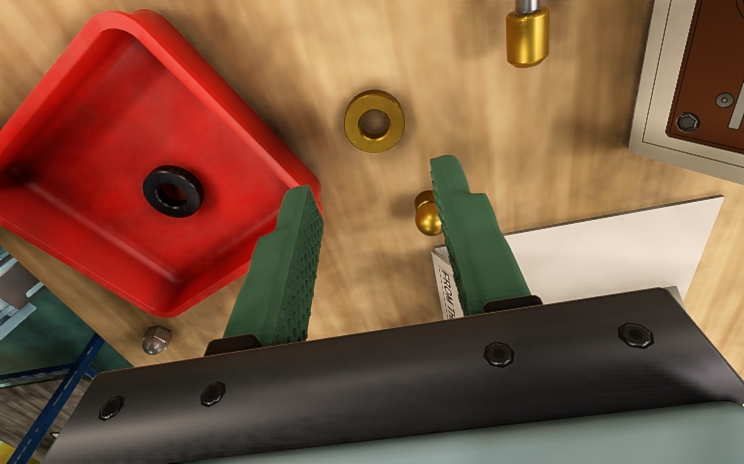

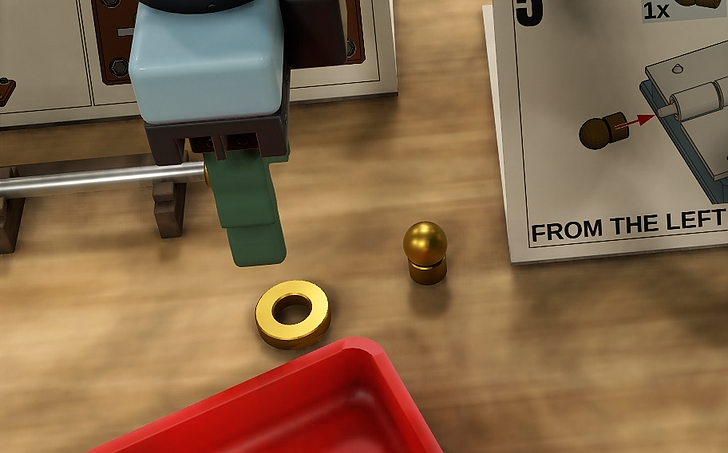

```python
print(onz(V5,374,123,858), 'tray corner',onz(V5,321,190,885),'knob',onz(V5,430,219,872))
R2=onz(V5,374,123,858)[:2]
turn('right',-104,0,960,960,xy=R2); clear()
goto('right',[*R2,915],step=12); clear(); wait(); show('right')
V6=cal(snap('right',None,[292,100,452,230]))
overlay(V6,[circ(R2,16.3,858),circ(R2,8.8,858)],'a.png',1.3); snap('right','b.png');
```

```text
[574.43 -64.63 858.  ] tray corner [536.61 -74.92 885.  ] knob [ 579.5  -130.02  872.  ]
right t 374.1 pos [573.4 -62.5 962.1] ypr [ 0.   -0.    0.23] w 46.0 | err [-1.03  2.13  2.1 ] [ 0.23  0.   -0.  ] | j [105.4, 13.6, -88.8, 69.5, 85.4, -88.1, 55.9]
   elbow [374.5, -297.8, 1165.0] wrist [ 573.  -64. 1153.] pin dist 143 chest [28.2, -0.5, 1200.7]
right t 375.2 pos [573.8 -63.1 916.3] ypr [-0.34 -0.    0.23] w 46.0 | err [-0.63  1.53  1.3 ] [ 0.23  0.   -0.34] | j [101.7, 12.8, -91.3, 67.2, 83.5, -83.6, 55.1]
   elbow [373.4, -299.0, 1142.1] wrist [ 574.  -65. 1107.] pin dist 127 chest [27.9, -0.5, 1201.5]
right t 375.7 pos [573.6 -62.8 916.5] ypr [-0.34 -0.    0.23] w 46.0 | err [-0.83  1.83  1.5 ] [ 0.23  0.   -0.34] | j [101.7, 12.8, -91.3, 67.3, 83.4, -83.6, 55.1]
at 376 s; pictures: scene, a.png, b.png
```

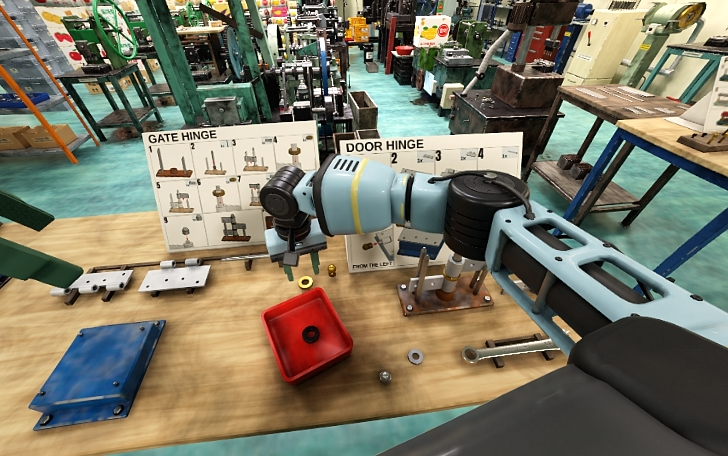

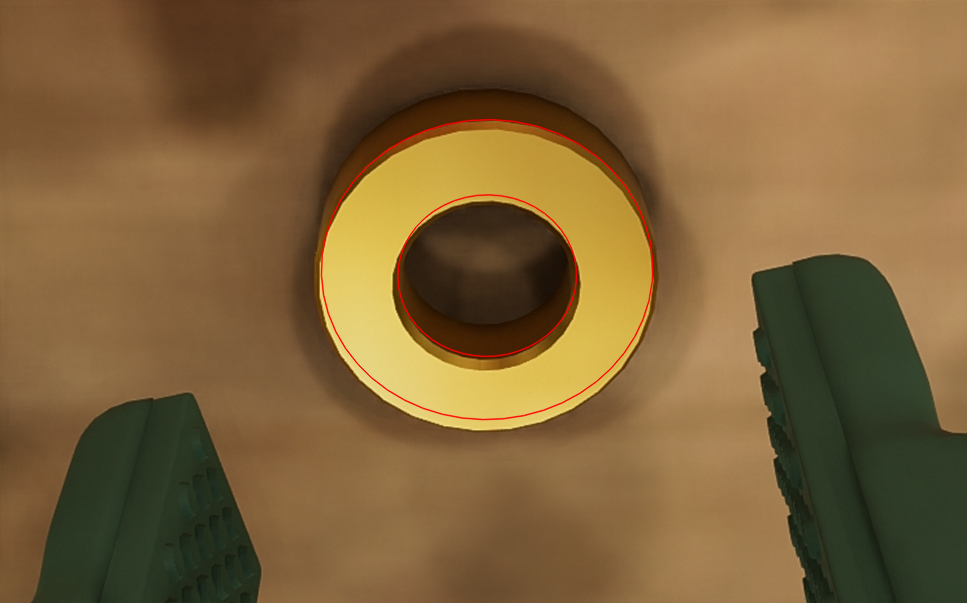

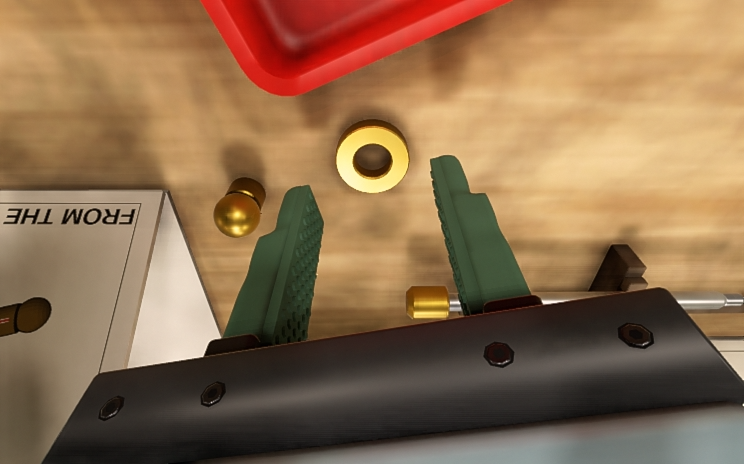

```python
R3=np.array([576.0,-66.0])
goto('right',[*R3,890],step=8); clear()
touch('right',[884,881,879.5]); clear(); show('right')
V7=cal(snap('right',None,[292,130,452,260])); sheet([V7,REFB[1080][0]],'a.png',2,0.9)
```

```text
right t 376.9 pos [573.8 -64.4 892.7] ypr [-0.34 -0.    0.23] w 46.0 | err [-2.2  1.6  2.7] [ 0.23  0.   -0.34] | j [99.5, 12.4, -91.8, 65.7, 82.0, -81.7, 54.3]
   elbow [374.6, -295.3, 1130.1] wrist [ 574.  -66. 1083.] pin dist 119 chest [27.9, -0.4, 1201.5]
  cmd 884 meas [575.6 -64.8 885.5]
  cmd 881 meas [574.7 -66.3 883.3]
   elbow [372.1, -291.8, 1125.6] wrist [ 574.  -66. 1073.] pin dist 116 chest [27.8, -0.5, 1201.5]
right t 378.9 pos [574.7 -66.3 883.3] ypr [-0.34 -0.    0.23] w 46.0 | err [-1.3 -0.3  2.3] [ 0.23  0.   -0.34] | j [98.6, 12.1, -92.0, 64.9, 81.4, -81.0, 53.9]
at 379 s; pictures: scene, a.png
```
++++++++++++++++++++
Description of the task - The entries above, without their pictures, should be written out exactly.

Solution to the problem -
```python
print(onz(V5,374,123,858), 'tray corner',onz(V5,321,190,885),'knob',onz(V5,430,219,872))
R2=onz(V5,374,123,858)[:2]
turn('right',-104,0,960,960,xy=R2); clear()
goto('right',[*R2,915],step=12); clear(); wait(); show('right')
V6=cal(snap('right',None,[292,100,452,230]))
overlay(V6,[circ(R2,16.3,858),circ(R2,8.8,858)],'a.png',1.3); snap('right','b.png');
```

```text
[574.43 -64.63 858.  ] tray corner [536.61 -74.92 885.  ] knob [ 579.5  -130.02  872.  ]
right t 374.1 pos [573.4 -62.5 962.1] ypr [ 0.   -0.    0.23] w 46.0 | err [-1.03  2.13  2.1 ] [ 0.23  0.   -0.  ] | j [105.4, 13.6, -88.8, 69.5, 85.4, -88.1, 55.9]
   elbow [374.5, -297.8, 1165.0] wrist [ 573.  -64. 1153.] pin dist 143 chest [28.2, -0.5, 1200.7]
right t 375.2 pos [573.8 -63.1 916.3] ypr [-0.34 -0.    0.23] w 46.0 | err [-0.63  1.53  1.3 ] [ 0.23  0.   -0.34] | j [101.7, 12.8, -91.3, 67.2, 83.5, -83.6, 55.1]
   elbow [373.4, -299.0, 1142.1] wrist [ 574.  -65. 1107.] pin dist 127 chest [27.9, -0.5, 1201.5]
right t 375.7 pos [573.6 -62.8 916.5] ypr [-0.34 -0.    0.23] w 46.0 | err [-0.83  1.83  1.5 ] [ 0.23  0.   -0.34] | j [101.7, 12.8, -91.3, 67.3, 83.4, -83.6, 55.1]
at 376 s; pictures: scene, a.png, b.png
```




```python
R3=np.array([576.0,-66.0])
goto('right',[*R3,890],step=8); clear()
touch('right',[884,881,879.5]); clear(); show('right')
V7=cal(snap('right',None,[292,130,452,260])); sheet([V7,REFB[1080][0]],'a.png',2,0.9)
```

```text
right t 376.9 pos [573.8 -64.4 892.7] ypr [-0.34 -0.    0.23] w 46.0 | err [-2.2  1.6  2.7] [ 0.23  0.   -0.34] | j [99.5, 12.4, -91.8, 65.7, 82.0, -81.7, 54.3]
   elbow [374.6, -295.3, 1130.1] wrist [ 574.  -66. 1083.] pin dist 119 chest [27.9, -0.4, 1201.5]
  cmd 884 meas [575.6 -64.8 885.5]
  cmd 881 meas [574.7 -66.3 883.3]
   elbow [372.1, -291.8, 1125.6] wrist [ 574.  -66. 1073.] pin dist 116 chest [27.8, -0.5, 1201.5]
right t 378.9 pos [574.7 -66.3 883.3] ypr [-0.34 -0.    0.23] w 46.0 | err [-1.3 -0.3  2.3] [ 0.23  0.   -0.34] | j [98.6, 12.1, -92.0, 64.9, 81.4, -81.0, 53.9]
at 379 s; pictures: scene, a.png
```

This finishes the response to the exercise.